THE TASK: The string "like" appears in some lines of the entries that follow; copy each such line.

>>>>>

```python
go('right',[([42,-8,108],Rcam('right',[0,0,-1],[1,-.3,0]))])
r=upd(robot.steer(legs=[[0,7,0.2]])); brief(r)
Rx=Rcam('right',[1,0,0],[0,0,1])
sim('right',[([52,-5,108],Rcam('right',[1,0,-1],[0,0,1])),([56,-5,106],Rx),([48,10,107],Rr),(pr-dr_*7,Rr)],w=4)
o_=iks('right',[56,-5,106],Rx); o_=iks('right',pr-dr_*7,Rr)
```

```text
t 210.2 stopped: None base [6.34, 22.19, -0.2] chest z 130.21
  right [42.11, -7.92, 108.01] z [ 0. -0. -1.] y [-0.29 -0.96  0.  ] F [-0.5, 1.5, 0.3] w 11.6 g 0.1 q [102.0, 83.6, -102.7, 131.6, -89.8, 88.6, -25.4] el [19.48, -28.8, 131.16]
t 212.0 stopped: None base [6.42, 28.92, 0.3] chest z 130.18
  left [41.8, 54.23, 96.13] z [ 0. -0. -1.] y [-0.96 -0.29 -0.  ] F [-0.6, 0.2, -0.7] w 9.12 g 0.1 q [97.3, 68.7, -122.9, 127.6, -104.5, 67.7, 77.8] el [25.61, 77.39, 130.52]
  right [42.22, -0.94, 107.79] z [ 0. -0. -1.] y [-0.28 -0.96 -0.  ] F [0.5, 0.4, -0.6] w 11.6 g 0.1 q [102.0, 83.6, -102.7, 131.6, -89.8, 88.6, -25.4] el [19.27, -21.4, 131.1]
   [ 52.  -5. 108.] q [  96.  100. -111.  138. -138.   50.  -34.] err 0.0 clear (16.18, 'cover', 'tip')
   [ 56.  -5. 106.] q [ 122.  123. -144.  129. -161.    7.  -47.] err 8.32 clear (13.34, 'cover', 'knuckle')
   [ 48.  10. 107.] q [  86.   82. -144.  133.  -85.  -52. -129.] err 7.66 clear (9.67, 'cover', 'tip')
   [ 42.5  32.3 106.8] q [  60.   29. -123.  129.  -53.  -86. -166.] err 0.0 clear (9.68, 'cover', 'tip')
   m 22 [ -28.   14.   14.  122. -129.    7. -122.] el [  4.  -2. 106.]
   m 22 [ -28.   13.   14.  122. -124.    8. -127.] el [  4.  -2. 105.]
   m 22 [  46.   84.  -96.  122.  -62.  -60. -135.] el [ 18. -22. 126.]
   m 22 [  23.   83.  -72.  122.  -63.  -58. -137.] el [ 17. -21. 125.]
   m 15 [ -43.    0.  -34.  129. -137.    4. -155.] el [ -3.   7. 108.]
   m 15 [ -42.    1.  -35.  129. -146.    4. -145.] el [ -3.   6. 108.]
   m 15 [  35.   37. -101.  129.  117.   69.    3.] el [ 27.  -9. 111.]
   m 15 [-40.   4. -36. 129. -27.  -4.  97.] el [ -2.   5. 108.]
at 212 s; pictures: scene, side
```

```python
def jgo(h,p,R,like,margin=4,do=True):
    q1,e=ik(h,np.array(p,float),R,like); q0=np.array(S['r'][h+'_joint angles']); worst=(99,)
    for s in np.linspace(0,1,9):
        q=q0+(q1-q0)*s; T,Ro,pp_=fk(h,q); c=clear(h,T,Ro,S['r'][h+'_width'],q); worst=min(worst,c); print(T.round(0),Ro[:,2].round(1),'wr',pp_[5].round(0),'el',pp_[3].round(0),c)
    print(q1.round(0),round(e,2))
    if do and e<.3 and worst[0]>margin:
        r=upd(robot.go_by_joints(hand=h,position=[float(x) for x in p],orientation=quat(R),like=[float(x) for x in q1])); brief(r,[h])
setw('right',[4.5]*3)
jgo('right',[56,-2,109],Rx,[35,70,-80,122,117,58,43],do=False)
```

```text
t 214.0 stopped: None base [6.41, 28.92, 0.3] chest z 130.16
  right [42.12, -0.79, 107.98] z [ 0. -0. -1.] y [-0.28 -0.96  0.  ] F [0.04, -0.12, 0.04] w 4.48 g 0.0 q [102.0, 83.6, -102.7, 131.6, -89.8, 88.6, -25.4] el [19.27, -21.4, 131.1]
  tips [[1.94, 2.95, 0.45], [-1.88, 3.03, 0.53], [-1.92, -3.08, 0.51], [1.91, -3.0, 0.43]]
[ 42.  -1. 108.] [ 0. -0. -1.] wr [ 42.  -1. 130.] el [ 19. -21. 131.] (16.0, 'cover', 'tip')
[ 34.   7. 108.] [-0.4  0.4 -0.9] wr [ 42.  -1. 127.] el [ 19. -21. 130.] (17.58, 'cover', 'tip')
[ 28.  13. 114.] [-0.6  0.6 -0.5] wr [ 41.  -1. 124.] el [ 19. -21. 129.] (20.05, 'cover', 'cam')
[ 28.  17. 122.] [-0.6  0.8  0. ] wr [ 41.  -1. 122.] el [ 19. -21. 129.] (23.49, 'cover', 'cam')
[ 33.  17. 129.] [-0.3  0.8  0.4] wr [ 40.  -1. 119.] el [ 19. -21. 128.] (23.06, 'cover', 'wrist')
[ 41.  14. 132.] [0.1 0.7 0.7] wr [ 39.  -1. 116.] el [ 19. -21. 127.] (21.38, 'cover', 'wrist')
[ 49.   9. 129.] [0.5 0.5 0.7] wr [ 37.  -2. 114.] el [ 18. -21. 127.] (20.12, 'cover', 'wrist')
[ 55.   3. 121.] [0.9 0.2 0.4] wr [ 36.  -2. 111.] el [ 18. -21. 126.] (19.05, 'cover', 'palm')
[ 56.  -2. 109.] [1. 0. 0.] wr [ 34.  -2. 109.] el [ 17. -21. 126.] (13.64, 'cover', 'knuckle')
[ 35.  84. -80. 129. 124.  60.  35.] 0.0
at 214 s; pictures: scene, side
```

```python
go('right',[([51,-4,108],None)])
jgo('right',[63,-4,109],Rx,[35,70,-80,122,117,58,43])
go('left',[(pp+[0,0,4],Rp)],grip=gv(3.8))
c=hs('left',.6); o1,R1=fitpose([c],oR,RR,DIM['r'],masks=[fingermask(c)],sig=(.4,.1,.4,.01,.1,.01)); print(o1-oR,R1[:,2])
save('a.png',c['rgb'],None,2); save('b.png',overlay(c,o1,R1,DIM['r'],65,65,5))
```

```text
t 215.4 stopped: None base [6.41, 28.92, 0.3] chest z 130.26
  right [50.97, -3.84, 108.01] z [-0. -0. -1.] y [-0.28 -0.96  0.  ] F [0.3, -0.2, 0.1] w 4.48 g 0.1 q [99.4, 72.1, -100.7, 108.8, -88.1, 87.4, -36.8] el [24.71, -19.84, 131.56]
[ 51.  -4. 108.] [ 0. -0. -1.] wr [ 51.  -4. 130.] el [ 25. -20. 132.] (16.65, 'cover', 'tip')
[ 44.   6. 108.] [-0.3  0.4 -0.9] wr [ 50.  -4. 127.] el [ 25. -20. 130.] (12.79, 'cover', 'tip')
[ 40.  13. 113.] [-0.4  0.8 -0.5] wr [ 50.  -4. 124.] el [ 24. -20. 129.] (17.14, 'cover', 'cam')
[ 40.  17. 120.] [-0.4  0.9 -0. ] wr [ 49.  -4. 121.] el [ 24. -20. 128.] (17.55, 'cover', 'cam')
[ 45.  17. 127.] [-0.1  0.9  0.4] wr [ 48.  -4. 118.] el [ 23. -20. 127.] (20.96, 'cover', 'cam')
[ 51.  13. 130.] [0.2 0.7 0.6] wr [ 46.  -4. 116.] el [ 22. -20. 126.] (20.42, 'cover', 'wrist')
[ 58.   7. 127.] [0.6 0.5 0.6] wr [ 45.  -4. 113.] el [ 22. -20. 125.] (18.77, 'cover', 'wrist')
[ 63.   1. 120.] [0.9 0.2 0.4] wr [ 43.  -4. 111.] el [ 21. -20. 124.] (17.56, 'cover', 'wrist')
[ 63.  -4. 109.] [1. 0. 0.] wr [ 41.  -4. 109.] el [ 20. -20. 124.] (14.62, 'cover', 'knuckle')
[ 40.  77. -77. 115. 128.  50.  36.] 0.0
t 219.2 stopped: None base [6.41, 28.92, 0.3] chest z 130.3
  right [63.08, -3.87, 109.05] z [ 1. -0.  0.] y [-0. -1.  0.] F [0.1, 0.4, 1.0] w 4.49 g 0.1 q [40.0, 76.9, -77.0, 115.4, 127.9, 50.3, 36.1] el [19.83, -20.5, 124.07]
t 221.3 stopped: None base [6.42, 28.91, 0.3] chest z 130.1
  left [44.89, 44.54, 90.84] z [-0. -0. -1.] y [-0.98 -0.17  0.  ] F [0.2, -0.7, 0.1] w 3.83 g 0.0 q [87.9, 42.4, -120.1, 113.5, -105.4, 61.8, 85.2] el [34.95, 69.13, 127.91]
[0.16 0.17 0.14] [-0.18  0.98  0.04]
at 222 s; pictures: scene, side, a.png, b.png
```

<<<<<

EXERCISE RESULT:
def jgo(h,p,R,like,margin=4,do=True):
    q1,e=ik(h,np.array(p,float),R,like); q0=np.array(S['r'][h+'_joint angles']); worst=(99,)
        r=upd(robot.go_by_joints(hand=h,position=[float(x) for x in p],orientation=quat(R),like=[float(x) for x in q1])); brief(r,[h])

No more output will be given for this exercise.